Nabokov ha scritto Il dono nel periodo forse più angoscioso della sua vita. Hitler aveva appena preso il potere in Germania; ed egli, già una volta esiliato, stava per affrontare una nuova emigrazione, alla quale, dopo tre anni, sarebbe seguita l’emigrazione definitiva. Ma Il dono è un libro immensamente felice (spesso la felicità è disperazione capovolta): il più felice tra i suoi; e uno dei più felici che abbia mai letto — segno che la letteratura trova la sua gioia chissà dove, in zone così profonde e segrete, che la realtà non riesce a penetrare. Nabokov ama vivere, immaginare di vivere, dormire, farsi la barba, camminare, guardare le foglie verdissime, i raggi di luce, le stelle. Giunge a scrivere: «Com’è intelligente, com’è squisitamente maliziosa ed essenzialmente buona, la vita!». Nabokov ama sopratutto scrivere: disporre parole sulla carta o nell’aria, corteggiare le parole, venire corteggiato dalle parole; e la sua gioia è così intensa, che non può fare a meno di ammirare se stessa, esibirsi e trionfare splendidamente sopra se stessa.

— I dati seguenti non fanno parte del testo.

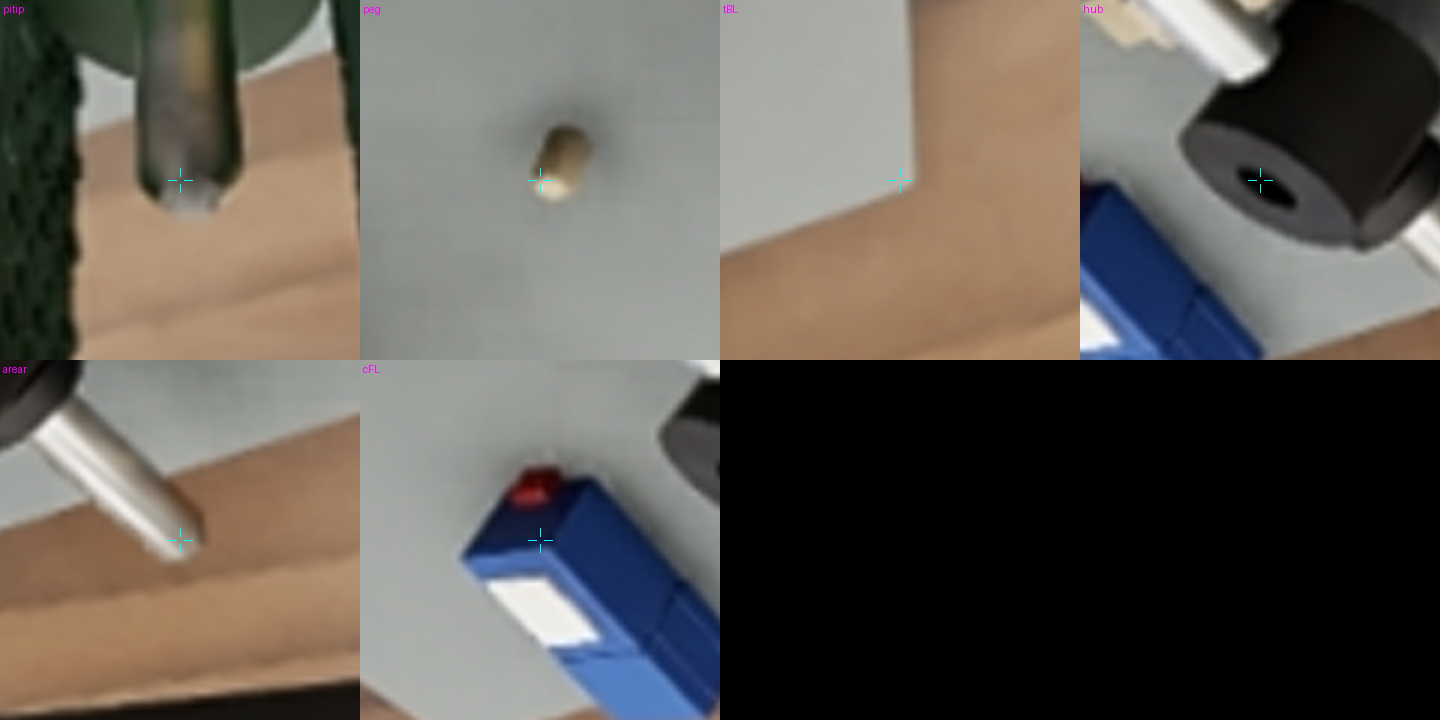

Se uno possiede le parole come Nabokov, può ignorare ciò che accade nel mondo. La rivoluzione russa, Hitler al potere, queste farse sanguinose e sinistre nelle quali decine di milioni di uomini sono stati immolati in nome delle parole morte sono niente rispetto al vento ardito e luminoso delle vere parole. Con sublime cinismo, doppiato da una nascosta aspirazione utopica, Nabokov ignora, sfida e deride la storia; e la morte e il tempo.
Ciò che colpisce nel Dono è la commovente dolcezz; la tenerezza; e una specie di meraviglioso candore. Non è un candore recitato, come ad esempio in Ada , dove Nabokov, a tratti, finge di essere un’anziana e rosea governante francese che dipinge tenui acquerelli ottocenteschi. È una vera commozione e un vero candore: che potrei paragonare a quelli di Dickens e che forse posseggono soltanto, nelle ultime profondità del cuore, i grandi mistificatori. Questa dolcezza non è mai così dolorosa come quando Nabokov ricorda l’infanzia russa e la Russia. Solo un russo (o un europeo innamorato della Russia) può amare così ardentemente la propria patria; la follia, il gioco, la dolcezza, lo strazio della Russia: «L’aperto e libero spazio che muove alle lacrime il viaggiatore, tutto ciò che di umile e mansueto guarda da un campo, da una collinetta, di tra le nuvole oblunghe, quella bellezza in implorante attesa, pronta a gettarsi tra le tue braccia al primo cenno e a singhiozzare con te — il paesaggio immortalato da Gogol’».
* * *
Nel 1938-’39, Nabokov scrisse La vera vita di Sebastiano Knight (uscito per la prima volta in Italia nel 1948 da Bompiani con la traduzione di Giovanni Fletzer e poi, nel 1992, da Adelphi con la traduzione di Germana Cantoni De Rossi). È un libro esile, senza le infinite variazioni, turgide e opulente del Dono e di Lolita : leggero, frivolo, con la facoltà di ammirazione e di venerazione tipica del giovane Nabokov. Se Il dono è l’ultimo libro russo, La vera vita di Sebastiano Knight è il primo libro inglese di Nabokov: un inglese ancora semplice, non una nuova lingua senza rapporti con nessuna lingua della terra, come il «nabokoviano». L’inizio è bellissimo: «In una giornata d’inverno a Pietroburgo, il lusso straordinario di un cielo senza nubi, messo lì non per riscaldare, ma per puro godimento degli occhi; lo scintillio delle piste di slitta sulla neve ghiacciata delle ampie vie, i lussuosi grappoli colorati portati in giro da un merciaiolo in grembiule».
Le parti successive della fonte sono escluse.